1949
All the King's Men
Release dates
November 8, 1949
(premiere-United States)
January 1950
(wide-United States)
Starring
Broderick Crawford
John Ireland
Joanne Dru
John Derek
All the King's Men is a 1949 drama film with noir themed overtones set in a political setting directed by Robert Rossen and based on the Robert Penn Warren novel of the same name. The production features Broderick Crawford in the role of the ambitious and sometimes ruthless politician, Willie Stark.
Rossen originally offered the starring role to John Wayne, who found the proposed film script unpatriotic and indignantly refused the part. Crawford, who eventually took the role, won the 1949 Academy Award for Best Actor, beating out Wayne, who had been nominated for his role in Sands of Iwo Jima.

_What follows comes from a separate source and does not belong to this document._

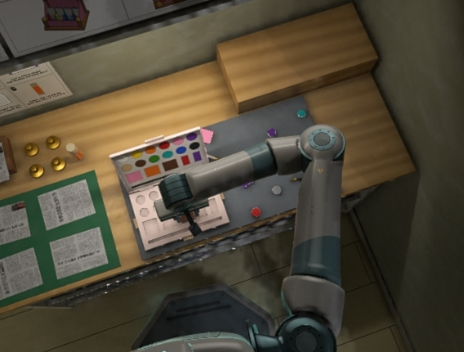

The film was shot at various locations in California using local residents, something that was fairly unknown for Hollywood at the time. The old San Joaquin County courthouse in Stockton, built in 1898 and demolished about a dozen years after the film's release, was featured prominently.

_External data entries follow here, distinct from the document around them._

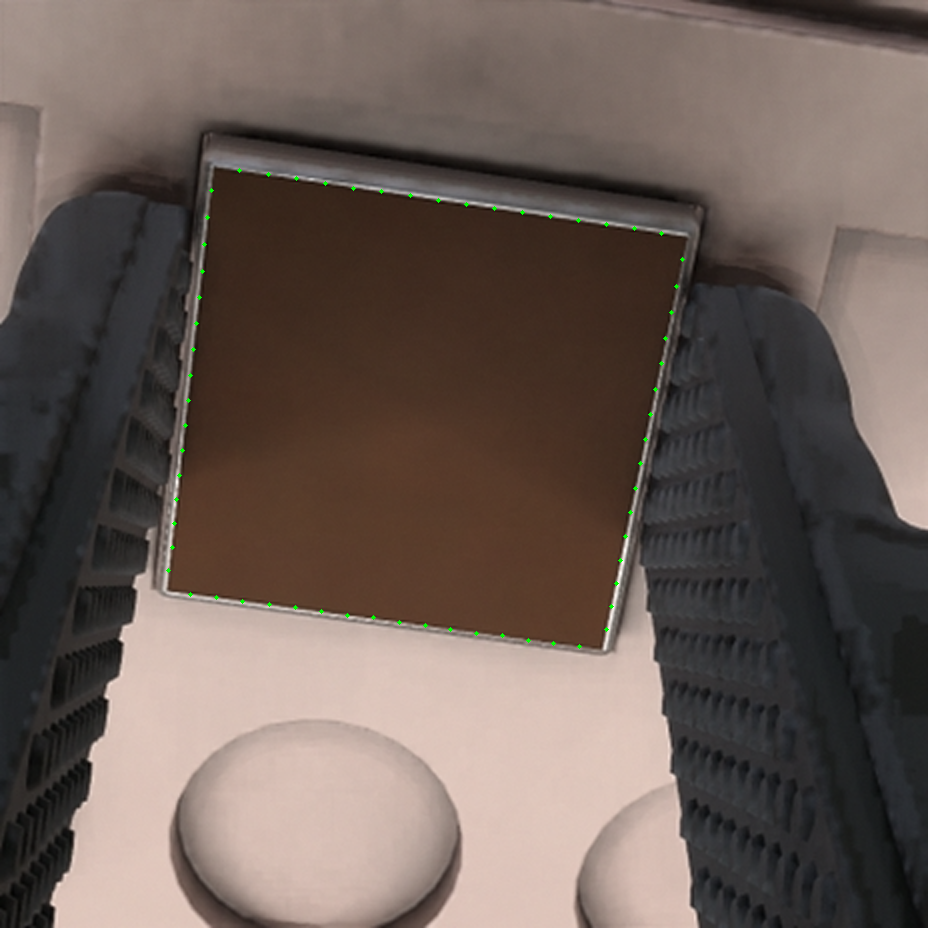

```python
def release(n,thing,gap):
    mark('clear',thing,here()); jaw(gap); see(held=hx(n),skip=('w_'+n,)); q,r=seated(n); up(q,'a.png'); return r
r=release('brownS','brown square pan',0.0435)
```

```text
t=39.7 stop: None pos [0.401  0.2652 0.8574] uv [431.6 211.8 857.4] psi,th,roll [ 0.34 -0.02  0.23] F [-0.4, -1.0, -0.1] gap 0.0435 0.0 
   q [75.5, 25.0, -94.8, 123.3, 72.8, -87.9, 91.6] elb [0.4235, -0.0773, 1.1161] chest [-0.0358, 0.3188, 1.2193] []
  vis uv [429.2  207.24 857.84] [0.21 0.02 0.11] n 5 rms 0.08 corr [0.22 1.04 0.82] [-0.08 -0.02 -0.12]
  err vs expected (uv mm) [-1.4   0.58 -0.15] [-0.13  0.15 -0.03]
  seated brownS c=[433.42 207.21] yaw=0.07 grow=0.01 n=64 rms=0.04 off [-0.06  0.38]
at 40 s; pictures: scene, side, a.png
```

Paul Tatara, a film reviewer for CNN, describes the film as "one of those pictures that was saved in the editing." Al Clark did the original cut but had trouble putting all the footage that Robert Rossen had shot into a coherent narrative. Robert Parrish was brought onboard by Rossen and Columbia Studios head, Harry Cohn, to see what he could do. Since Rossen had a hard time cutting anything he shot, after several weeks of tinkering and cutting, the movie was still over 250 minutes long. Cohn was prepared to release it in this version after one more preview, but this threw Rossen into a panic, so Rossen came up with a novel solution. Rossen told Parrish to "[s]elect what you consider to be the center of each scene, put the film in the synch machine and wind down a hundred feet before and a hundred feet after, and chop it off, regardless of what's going on. Cut through dialogue, music, anything. Then, when you're finished, we'll run the picture and see what we've got." When Parrish was done with what Rossen had suggested, they were left with a 109-minute movie that was more compelling to watch. After All the King's Men won its Academy Award for Best Picture, Harry Cohn, repeatedly gave Parrish credit for saving the film, even though Parrish only did what Rossen told him to do. The editing gambit gives the film a memorably jagged urgency that's quite unique for a studio-era film. Although Clark is credited as the "Film Editor" (with Parrish being credited as "Editorial Advisor"), both Clark and Parrish received a nomination for an Academy Award for Best Film Editing.